Вот и отлично: замест гневного высочайшего выговора, погашены долги, можно делать новые. Да здравствует премудрая Екатерина!
В дверь постучали. Вошел осанистый иеромонах, поклонился, сказал:
— Ваше превосходительство! Владыка Вениамин отпел благодарственный молебен в соборе по случаю некоего затишения злодейского стрельбища и желал бы совершить в кремле крестный ход с крестами и иконами, дабы укрепить дух как защитников, так и богоспасаемого народа…
— Рад слышать… Дальше-с?
— Владыка послал меня упредить вашу милость, чтобы вы, услыша благовест и большой трезвон, испугу не предались.
— Кто я?! — Потемкин побагровел, поднялся и гневно произнес:
— Передайте владыке, что я не так уж слаб душевно, как он думает… Вы лучше предупредили бы губернатора, чтобы сей кавалер со страху не испустил дух.
— Его высокопревосходительство уже в соборе.
Глава 9.
Неожиданная встреча.

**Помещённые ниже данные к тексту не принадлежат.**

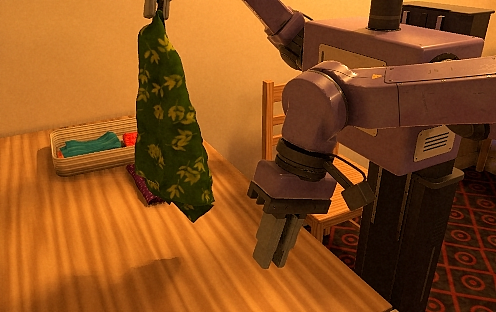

Три битвы с Михельсоном.
1
После торопливого обеда Пугачёв быстро прошел в палатку Софьи, разбитую в нескольких шагах от его собственной.
— Ну, здравствуй, Митревна, — обнимая жену, сказал он, сколь мог, ласково, но с тревожным холодком и отчужденностью. Затем поцеловал ребят.

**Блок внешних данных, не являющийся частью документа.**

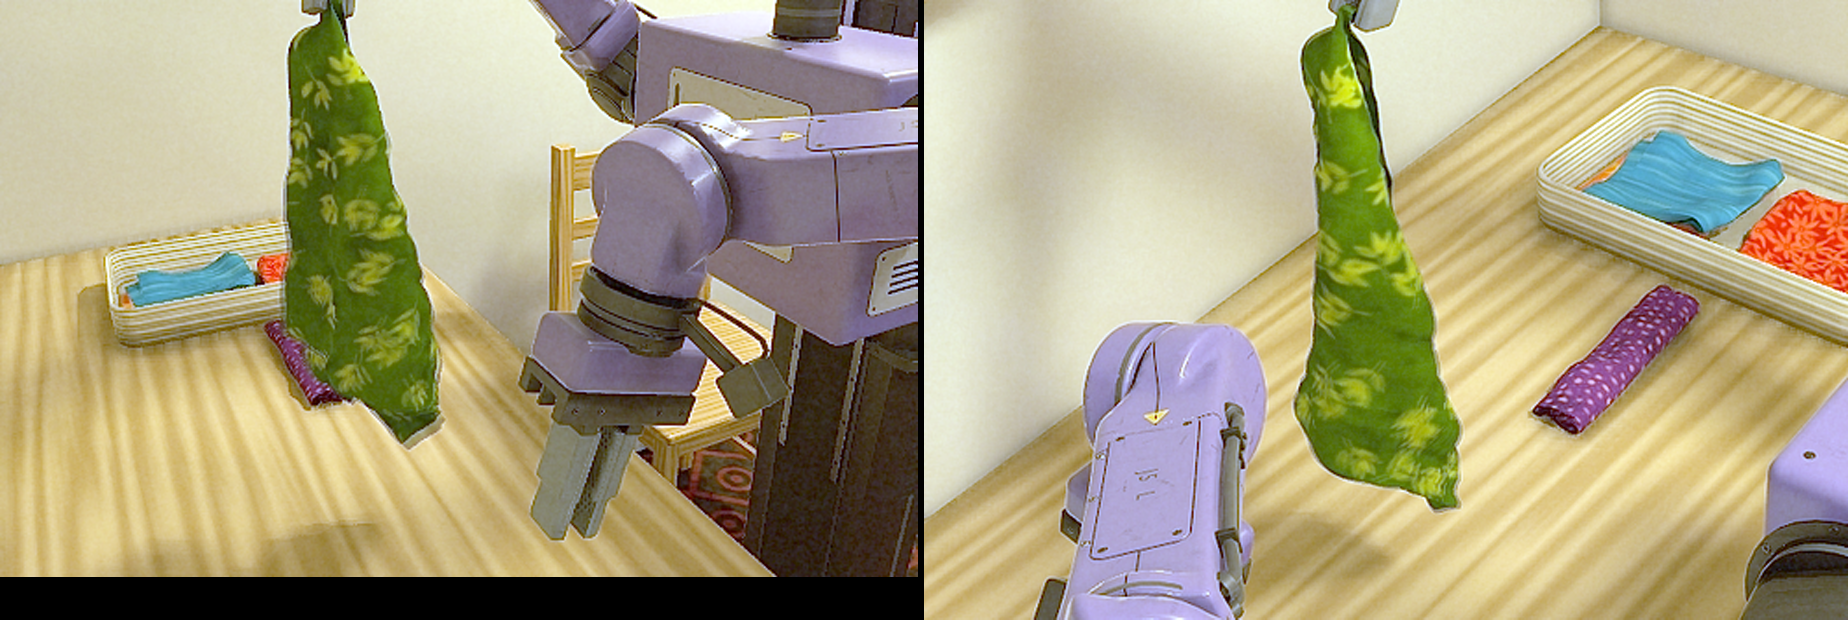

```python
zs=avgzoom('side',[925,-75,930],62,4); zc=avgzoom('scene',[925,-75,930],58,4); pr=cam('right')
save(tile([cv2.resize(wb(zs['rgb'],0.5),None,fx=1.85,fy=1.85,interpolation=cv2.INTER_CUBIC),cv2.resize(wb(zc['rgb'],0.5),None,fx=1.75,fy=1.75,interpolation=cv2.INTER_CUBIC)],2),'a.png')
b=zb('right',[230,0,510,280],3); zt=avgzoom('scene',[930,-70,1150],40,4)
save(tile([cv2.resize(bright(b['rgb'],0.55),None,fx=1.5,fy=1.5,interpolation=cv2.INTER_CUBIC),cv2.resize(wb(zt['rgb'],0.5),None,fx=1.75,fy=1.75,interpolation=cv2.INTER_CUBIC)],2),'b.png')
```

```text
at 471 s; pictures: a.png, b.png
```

Они одеты бедно, платьишки обветшали, выцвели, ноги босы. Трошкина рубашонка подпоясана лычком. Софья в грязных чулках и старых чоботах.
Когда-то красивая, работящая казачка, она поблекла, захирела. Лицо удлинилось, щеки ввалились, губы утратили сочность. И ранняя седина начала серебрить темные волосы. Да, есть отчего поседеть, поизноситься!
Трошка, чуть набычившись, с любопытством рассматривал большую светлую звезду на груди отца, девчонки, застенчиво ужимаясь, никли к матери.
Пугачёв, насупившись, стал расспрашивать Софью, каким случаем она здесь, в Казани, очутилась? Софья Митревна упавшим голосом отвечала ему, как она с малыми ребятами ходила по Зимовейской станице меж дворов, христовым именем собирала милостыню, как затем её схватили, увезли в Казань и бросили с детьми в тюрьму, потом стали выпускать на базар с приказом «срамить тебя и разглашать народу, что ты муж мой, что ты простой казачишка с Дону, бродяга Емельян Пугачёв»
— Вот что, Софья, — нетерпеливо взмахнув рукой, начал Емельян Иваныч.
— Неисповедимым промыслом божиим народ признал меня за царя и в том утвердился. Чуешь? (Жена, вздрогнув, опустила голову, из глаз её брызнули слезы.) Не плачь и не кручинься, — подавив вздох, продолжал Емельян Иваныч. — Теперь помни: я тебе не муж, а царь твой, и ты не жена мне. Ты есть вдова Емельяна Пугачёва, казака, дружка моего. Покудов я, низверженный царь Петр Федорыч, в рабском виде скитался по Руси, оный Емельян был схвачен и на пытке замучен замест меня. Крепче запомни, что говорю, Митревна. (Тут, поняв смысл его слов, жена и дети, что повзрослей, изумленно воззрились на него, а у Трошки дрогнул подбородок). А ежели станешь языком брякать, — засверкав глазами, закончил шепотом Пугачёв, — атаманы мои смерти предадут тебя, и ребят твоих с тобою вместе. Поняла ли?